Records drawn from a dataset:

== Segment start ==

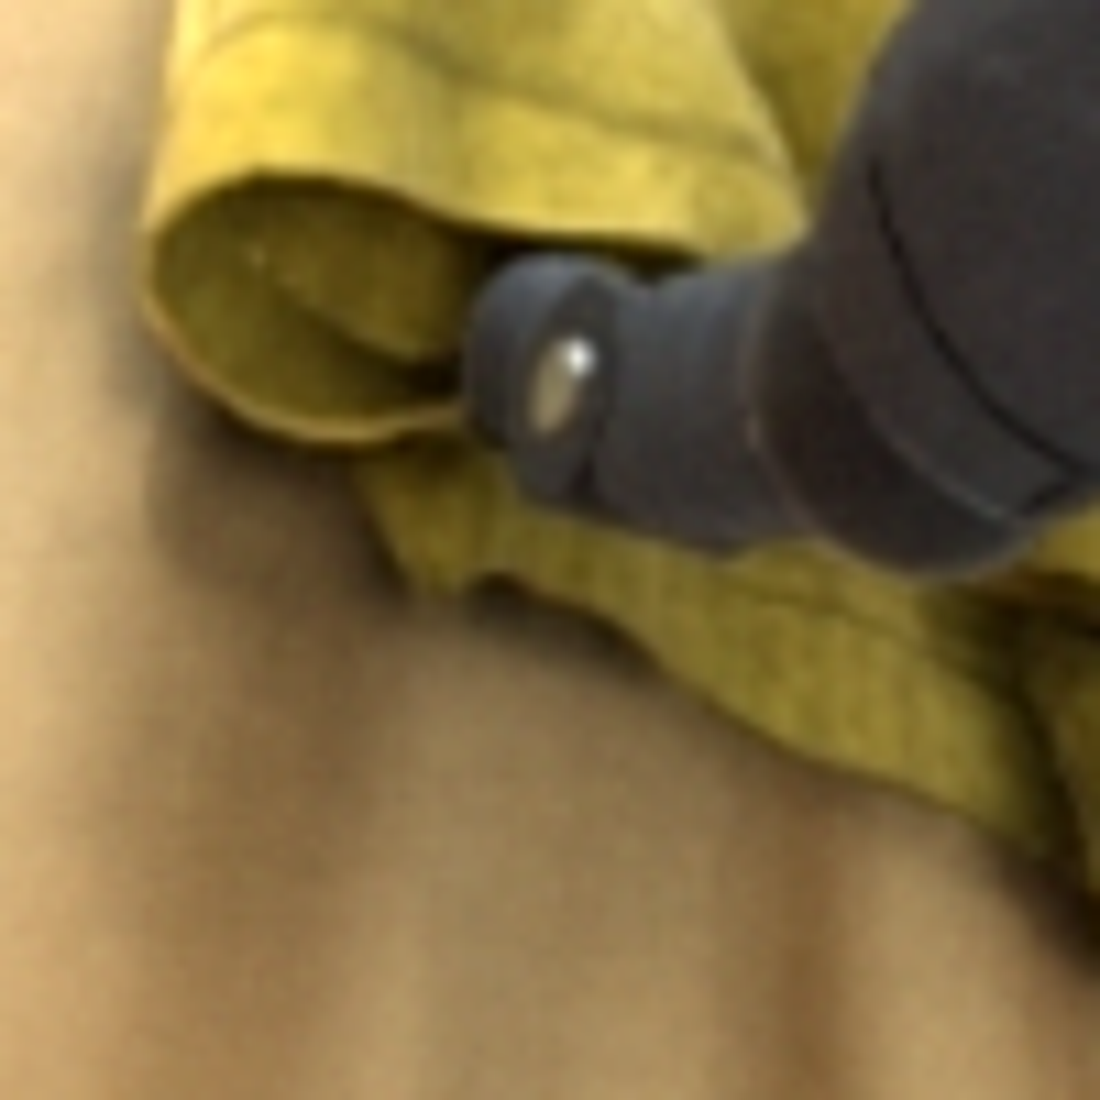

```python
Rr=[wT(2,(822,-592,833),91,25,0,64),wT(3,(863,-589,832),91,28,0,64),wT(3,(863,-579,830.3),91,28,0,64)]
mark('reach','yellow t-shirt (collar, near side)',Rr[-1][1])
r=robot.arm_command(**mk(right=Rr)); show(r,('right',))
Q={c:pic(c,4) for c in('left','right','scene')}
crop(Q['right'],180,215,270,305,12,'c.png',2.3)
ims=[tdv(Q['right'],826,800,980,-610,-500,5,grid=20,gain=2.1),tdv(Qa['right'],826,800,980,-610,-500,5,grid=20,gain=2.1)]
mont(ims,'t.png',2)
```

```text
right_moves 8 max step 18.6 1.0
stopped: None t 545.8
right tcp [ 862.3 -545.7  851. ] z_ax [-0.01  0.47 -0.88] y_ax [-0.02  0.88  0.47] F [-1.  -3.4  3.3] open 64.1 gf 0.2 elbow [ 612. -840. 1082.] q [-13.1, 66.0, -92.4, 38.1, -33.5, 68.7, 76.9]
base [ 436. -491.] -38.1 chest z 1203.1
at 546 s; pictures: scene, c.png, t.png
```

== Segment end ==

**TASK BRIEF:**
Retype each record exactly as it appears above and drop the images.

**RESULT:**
```python
Rr=[wT(2,(822,-592,833),91,25,0,64),wT(3,(863,-589,832),91,28,0,64),wT(3,(863,-579,830.3),91,28,0,64)]
mark('reach','yellow t-shirt (collar, near side)',Rr[-1][1])
r=robot.arm_command(**mk(right=Rr)); show(r,('right',))
Q={c:pic(c,4) for c in('left','right','scene')}
crop(Q['right'],180,215,270,305,12,'c.png',2.3)
ims=[tdv(Q['right'],826,800,980,-610,-500,5,grid=20,gain=2.1),tdv(Qa['right'],826,800,980,-610,-500,5,grid=20,gain=2.1)]
mont(ims,'t.png',2)
```

```text
right_moves 8 max step 18.6 1.0
stopped: None t 545.8
right tcp [ 862.3 -545.7  851. ] z_ax [-0.01  0.47 -0.88] y_ax [-0.02  0.88  0.47] F [-1.  -3.4  3.3] open 64.1 gf 0.2 elbow [ 612. -840. 1082.] q [-13.1, 66.0, -92.4, 38.1, -33.5, 68.7, 76.9]
base [ 436. -491.] -38.1 chest z 1203.1
at 546 s; pictures: scene, c.png, t.png
```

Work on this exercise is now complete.